Flying Dagger (神經刀與飛天貓) 1993


ça fait plaisir
3-75
Remix en roue libre de l’excellent Dragon Inn, Flying dagger est réjouissant, qu’on se le dise. Réalisé par le très « conciliant » taïwanais Chu Yin Ping (Fantasy mission force, Golden Queen Commando et les Shaolin Popeye, ouch !! mais aussi Island of fire ou Hunting List dans un tout autre genre), il capitalise ici à fond sur les multiples succès du genre comédie wu xia fantastique comme il l’a déjà fait dans les années 80 avec les films d’action aventure sans queue ni tête.

Même si Flying Dagger ne tient pas la comparaison avec d’autres poids lourds comme Evil cult, Claws of Steel, les plus sérieux Swordsman 1 et 2 ou son illustre concurrent direct Eagle shooting heroes, son rythme constant et sa bonne humeur déjantée sont trop communicatives pour le délaisser.
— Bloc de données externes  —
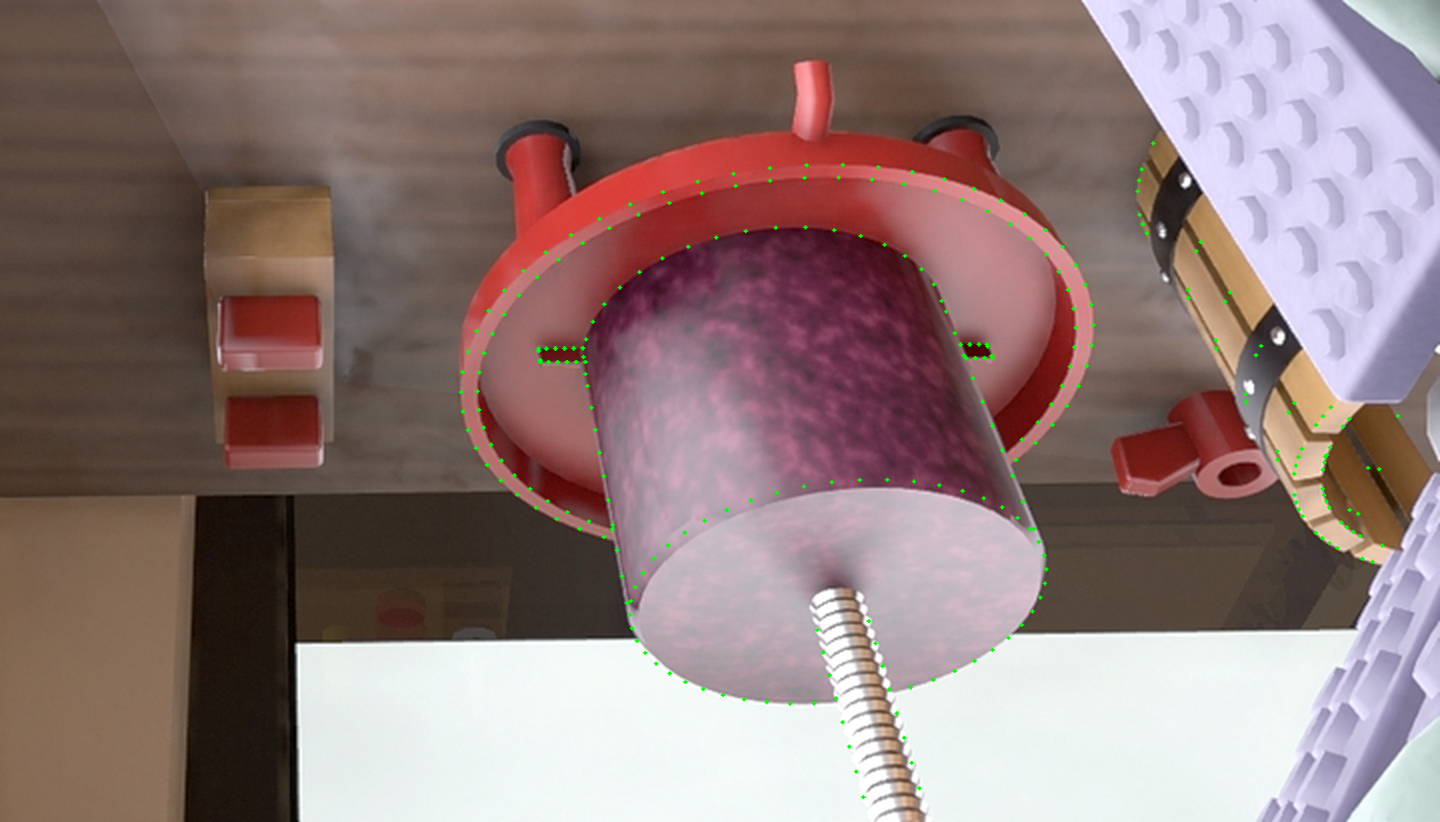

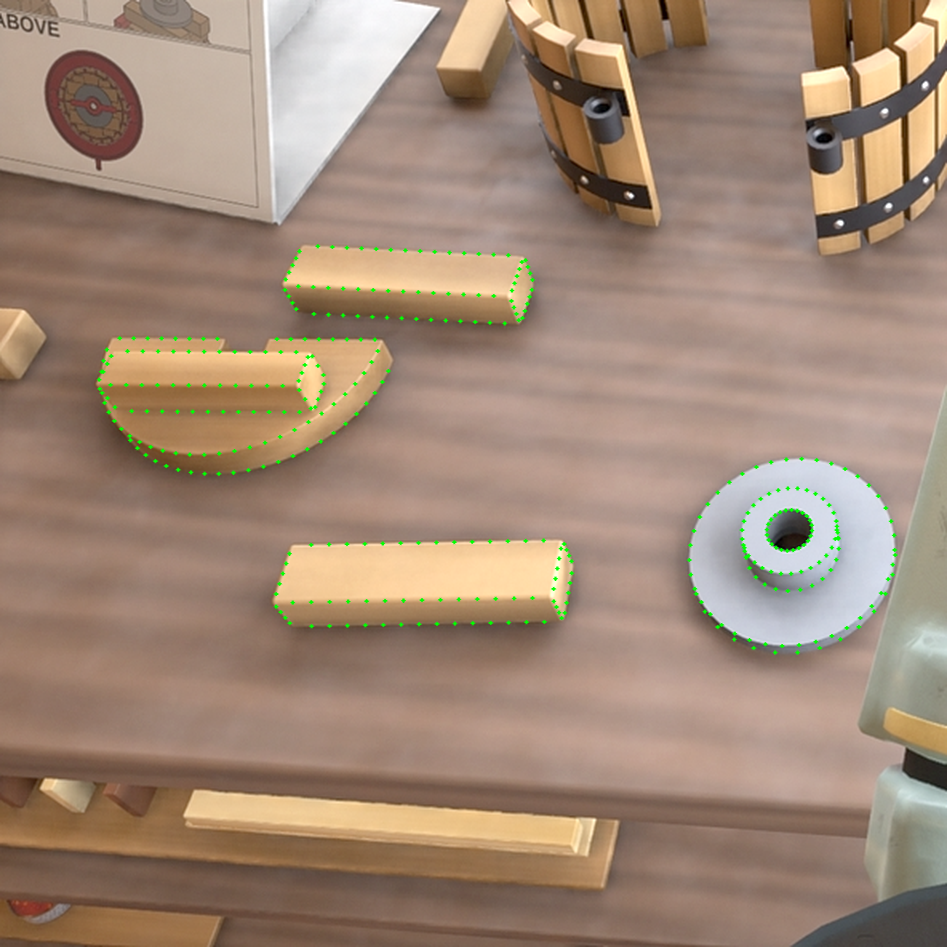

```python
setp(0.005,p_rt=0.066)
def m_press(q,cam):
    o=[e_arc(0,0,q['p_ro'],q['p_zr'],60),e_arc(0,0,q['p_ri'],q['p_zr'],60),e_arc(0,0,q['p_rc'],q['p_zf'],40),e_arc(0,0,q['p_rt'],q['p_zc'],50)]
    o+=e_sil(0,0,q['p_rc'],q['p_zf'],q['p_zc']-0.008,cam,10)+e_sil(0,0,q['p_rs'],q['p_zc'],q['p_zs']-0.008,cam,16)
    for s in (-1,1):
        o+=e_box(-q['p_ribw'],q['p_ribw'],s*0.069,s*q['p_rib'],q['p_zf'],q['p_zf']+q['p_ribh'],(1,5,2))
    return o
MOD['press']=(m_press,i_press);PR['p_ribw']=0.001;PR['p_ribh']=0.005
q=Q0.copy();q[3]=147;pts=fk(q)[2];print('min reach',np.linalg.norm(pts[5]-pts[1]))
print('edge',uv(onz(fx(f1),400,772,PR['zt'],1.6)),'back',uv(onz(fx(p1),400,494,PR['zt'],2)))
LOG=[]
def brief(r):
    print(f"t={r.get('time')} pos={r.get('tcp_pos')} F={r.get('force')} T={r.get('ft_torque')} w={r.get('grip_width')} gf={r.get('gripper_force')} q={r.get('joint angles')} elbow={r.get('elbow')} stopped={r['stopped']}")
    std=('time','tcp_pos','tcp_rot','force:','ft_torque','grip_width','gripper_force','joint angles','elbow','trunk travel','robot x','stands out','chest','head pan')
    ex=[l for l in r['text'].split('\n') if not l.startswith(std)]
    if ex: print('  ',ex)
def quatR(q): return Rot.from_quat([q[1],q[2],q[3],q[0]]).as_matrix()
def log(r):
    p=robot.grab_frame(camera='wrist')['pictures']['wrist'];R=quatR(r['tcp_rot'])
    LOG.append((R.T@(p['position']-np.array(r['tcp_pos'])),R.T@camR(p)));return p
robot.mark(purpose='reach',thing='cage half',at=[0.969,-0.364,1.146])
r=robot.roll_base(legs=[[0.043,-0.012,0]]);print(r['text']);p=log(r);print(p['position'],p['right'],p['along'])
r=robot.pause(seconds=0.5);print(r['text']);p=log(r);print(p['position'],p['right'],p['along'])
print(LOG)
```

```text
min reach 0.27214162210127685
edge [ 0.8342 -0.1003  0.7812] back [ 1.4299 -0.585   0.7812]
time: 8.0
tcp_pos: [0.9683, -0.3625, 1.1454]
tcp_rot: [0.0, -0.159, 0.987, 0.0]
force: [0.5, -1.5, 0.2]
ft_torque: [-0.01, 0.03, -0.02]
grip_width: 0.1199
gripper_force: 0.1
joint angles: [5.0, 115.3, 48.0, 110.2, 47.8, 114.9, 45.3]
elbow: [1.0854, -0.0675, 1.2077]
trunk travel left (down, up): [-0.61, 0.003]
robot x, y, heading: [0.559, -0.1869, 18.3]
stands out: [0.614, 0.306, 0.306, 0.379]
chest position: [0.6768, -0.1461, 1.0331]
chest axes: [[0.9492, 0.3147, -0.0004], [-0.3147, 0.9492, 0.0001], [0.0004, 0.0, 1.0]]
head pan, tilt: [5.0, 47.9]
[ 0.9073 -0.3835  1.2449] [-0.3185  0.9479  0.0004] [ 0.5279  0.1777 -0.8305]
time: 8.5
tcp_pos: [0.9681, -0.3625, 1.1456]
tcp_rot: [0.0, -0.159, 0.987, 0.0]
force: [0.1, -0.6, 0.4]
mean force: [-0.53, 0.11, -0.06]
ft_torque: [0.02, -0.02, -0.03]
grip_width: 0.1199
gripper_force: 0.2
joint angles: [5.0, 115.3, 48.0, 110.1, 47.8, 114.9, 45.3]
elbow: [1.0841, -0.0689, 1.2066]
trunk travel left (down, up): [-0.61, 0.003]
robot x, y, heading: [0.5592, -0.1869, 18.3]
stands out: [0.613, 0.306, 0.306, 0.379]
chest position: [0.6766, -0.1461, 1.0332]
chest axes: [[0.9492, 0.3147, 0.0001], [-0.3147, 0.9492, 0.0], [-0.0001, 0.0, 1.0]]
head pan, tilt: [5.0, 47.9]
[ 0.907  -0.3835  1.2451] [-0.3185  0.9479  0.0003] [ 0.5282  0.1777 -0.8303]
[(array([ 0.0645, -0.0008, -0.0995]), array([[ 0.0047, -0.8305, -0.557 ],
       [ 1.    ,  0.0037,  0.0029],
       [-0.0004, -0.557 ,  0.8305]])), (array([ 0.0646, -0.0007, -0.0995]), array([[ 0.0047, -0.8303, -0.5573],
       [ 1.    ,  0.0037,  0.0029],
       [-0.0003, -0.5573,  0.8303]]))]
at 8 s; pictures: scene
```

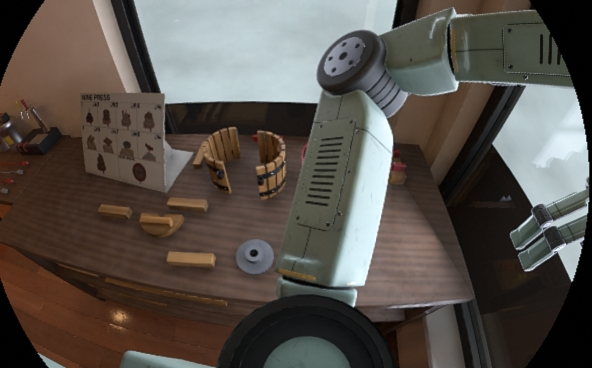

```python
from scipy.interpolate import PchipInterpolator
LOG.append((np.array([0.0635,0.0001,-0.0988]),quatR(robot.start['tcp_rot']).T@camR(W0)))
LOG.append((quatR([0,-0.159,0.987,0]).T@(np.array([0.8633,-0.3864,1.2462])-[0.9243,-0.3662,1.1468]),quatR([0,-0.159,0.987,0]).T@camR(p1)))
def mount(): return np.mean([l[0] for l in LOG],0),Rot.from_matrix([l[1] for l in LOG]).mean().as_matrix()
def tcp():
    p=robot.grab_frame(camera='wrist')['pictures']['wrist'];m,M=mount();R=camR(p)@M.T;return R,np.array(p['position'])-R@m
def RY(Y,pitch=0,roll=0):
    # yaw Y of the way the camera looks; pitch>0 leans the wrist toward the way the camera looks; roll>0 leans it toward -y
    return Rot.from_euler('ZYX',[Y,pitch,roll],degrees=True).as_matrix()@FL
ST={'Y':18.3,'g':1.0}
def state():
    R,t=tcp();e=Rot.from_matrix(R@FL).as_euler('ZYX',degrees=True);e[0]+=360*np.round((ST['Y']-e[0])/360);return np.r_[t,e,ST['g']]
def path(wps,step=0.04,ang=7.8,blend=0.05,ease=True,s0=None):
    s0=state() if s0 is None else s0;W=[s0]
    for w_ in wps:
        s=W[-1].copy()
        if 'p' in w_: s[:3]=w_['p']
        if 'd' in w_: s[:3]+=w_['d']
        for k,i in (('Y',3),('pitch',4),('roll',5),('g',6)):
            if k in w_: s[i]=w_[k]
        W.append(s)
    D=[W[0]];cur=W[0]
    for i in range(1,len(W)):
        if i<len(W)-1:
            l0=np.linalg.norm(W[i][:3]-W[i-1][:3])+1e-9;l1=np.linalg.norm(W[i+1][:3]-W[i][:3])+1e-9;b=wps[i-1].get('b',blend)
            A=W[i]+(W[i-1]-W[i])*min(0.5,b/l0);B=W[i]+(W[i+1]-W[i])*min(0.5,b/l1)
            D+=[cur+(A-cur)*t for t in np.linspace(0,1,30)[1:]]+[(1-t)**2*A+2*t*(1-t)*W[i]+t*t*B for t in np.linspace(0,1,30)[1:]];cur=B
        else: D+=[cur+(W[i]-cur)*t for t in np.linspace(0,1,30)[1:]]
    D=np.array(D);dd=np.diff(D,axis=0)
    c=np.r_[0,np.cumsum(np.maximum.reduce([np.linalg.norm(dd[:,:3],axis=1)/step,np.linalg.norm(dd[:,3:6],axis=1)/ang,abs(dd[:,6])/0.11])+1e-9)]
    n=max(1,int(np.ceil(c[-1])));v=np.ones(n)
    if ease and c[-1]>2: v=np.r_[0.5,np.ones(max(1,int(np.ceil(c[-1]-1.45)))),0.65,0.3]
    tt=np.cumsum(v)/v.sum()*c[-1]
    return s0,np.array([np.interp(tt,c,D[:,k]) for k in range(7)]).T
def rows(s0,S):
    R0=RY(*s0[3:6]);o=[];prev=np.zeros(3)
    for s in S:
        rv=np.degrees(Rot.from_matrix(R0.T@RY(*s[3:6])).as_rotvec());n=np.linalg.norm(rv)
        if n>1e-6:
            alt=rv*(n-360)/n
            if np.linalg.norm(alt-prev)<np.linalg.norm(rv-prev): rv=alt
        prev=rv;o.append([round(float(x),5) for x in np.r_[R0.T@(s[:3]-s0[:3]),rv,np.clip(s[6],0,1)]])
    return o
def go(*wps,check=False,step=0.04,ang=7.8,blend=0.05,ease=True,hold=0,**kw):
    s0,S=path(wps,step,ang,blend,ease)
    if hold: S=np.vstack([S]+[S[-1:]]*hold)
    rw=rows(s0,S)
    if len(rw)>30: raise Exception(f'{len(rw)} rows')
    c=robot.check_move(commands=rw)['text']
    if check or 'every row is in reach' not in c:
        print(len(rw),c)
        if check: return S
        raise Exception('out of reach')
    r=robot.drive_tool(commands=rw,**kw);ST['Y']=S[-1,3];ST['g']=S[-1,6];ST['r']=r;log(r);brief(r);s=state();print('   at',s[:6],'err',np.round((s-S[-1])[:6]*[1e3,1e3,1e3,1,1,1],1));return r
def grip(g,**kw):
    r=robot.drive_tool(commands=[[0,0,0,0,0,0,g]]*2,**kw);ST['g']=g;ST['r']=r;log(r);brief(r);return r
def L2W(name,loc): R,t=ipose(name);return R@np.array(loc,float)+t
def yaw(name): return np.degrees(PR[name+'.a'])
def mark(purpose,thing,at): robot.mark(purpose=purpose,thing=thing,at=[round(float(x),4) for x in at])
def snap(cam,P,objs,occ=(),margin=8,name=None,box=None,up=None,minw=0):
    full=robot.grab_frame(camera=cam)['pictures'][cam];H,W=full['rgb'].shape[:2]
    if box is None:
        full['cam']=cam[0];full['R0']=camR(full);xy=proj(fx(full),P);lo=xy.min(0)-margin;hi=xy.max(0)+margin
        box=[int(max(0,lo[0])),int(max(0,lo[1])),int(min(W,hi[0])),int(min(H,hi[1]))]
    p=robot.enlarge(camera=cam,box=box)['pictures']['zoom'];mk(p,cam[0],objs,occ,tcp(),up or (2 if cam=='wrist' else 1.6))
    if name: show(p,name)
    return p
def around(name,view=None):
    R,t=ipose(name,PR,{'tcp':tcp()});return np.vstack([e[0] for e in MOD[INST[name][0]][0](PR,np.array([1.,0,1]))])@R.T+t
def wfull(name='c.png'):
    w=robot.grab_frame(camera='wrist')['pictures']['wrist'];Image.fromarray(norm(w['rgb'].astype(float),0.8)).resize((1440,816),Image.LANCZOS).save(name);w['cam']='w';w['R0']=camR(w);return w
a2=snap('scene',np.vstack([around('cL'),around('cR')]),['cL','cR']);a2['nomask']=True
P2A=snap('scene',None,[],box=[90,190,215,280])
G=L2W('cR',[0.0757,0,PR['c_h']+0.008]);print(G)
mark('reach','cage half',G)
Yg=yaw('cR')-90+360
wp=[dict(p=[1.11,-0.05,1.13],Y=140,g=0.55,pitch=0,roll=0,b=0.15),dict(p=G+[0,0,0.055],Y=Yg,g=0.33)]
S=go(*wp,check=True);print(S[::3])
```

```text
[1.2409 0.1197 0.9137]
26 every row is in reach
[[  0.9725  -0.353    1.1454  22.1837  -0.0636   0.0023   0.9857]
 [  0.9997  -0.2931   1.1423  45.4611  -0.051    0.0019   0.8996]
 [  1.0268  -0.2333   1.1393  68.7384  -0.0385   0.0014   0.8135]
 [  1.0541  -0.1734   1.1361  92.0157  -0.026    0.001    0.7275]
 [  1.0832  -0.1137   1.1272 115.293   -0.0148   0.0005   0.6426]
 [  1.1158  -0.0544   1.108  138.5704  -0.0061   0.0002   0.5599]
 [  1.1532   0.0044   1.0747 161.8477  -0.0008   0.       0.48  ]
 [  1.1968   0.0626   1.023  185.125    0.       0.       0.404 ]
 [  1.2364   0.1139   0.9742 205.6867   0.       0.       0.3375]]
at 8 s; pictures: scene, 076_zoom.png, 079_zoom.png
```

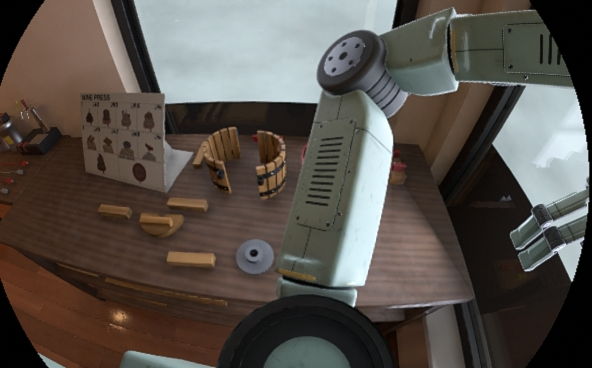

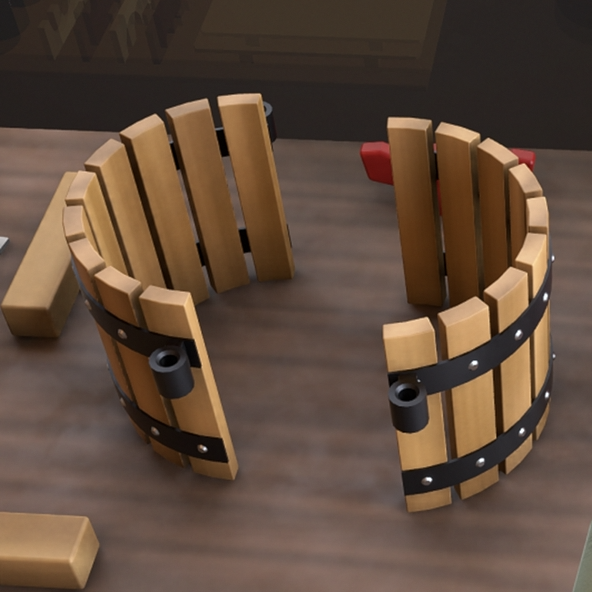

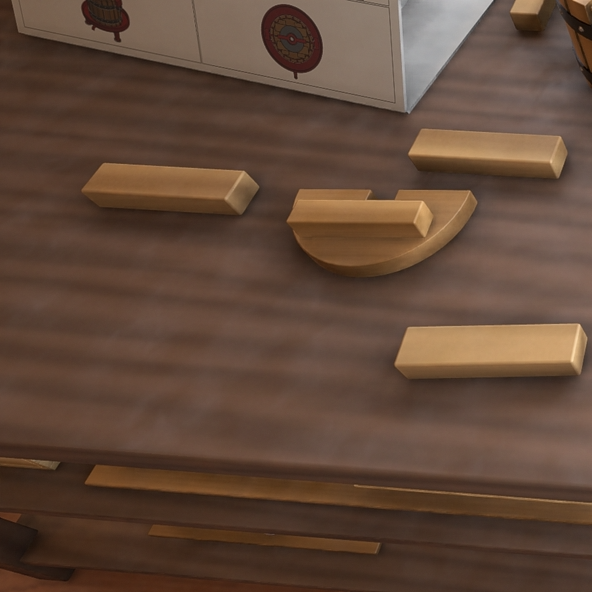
La recette mélange tout ce que l’on connait du genre éprouvé voire éculé : une brochette de stars qui s’éclatent à jouer des combattants fantastiques loufoques aux pouvoirs excentriques comme le faisait si bien Eagle Shooting Heroes (renard à neuf queues, chatte sauvage, …), du gag obsédé bien gras et en masse pondu par un Wong Jing enjoué et échaudé, des combats typiques de Ching Siu Tung où la frappe et le contact n’ont aucune importance, où seul compte le mouvement frénétique jusqu’à l’illisible total. L’action très présente n’a donc pas grand chose à offrir au pur fan martial mais les techniques telles les griffes de Maggie Cheung, les queues de Jackie Cheung ou le « souffle tempête » de Cheng Hung Lieh raviront l’amateur de tricks fantaisistes autant que Ng Man Tat, tenancier ravi d’assister à la destruction progressive de son hôtel. Flying dagger est bringuebalant, pioche et repompe beaucoup (même la main coupée de La Famille Addams) mais offre un joyeux boxon très rythmé et des situations comiques qui fonctionnent, voire novatrices, comme la machine à dessiner ce qui se passe.

Chu Yin Ping est coutumier des tournages dans l’urgence dont Island of Fire est un bon exemple de résultat convaincant. Il pond à grande vitesse, à la demande des studios, des films qui le cloisonne (trop selon lui, au point qu’il en viendra à être fatigué de réaliser dans ces conditions sans pouvoir y faire grand chose) dans le registre de la comédie d’action bêtifiante. Il a dû faire de son mieux ici pour faire coïncider ne serait-ce que quelques jours les plannings de ses stars et assembler un puzzle chaotique de pellicules surtout pas réalisées chronologiquement. Il avoue lui-même que certains des rôles principaux ne se sont même jamais croisés pendant tout le tournage. Pour autant, ses films tirent aussi partie de cette urgence par une énergie brute et réjouissante dont Flying dagger est un excellent exemple, même si beaucoup de spectateurs et son réalisateur en première ligne définissent le tout comme un beau gâchis. J’en suis pour ma part ressorti avec une impression rafraîchissante et un sourire niais bienvenu en dépit des multiples avatars du genre déjà engloutis.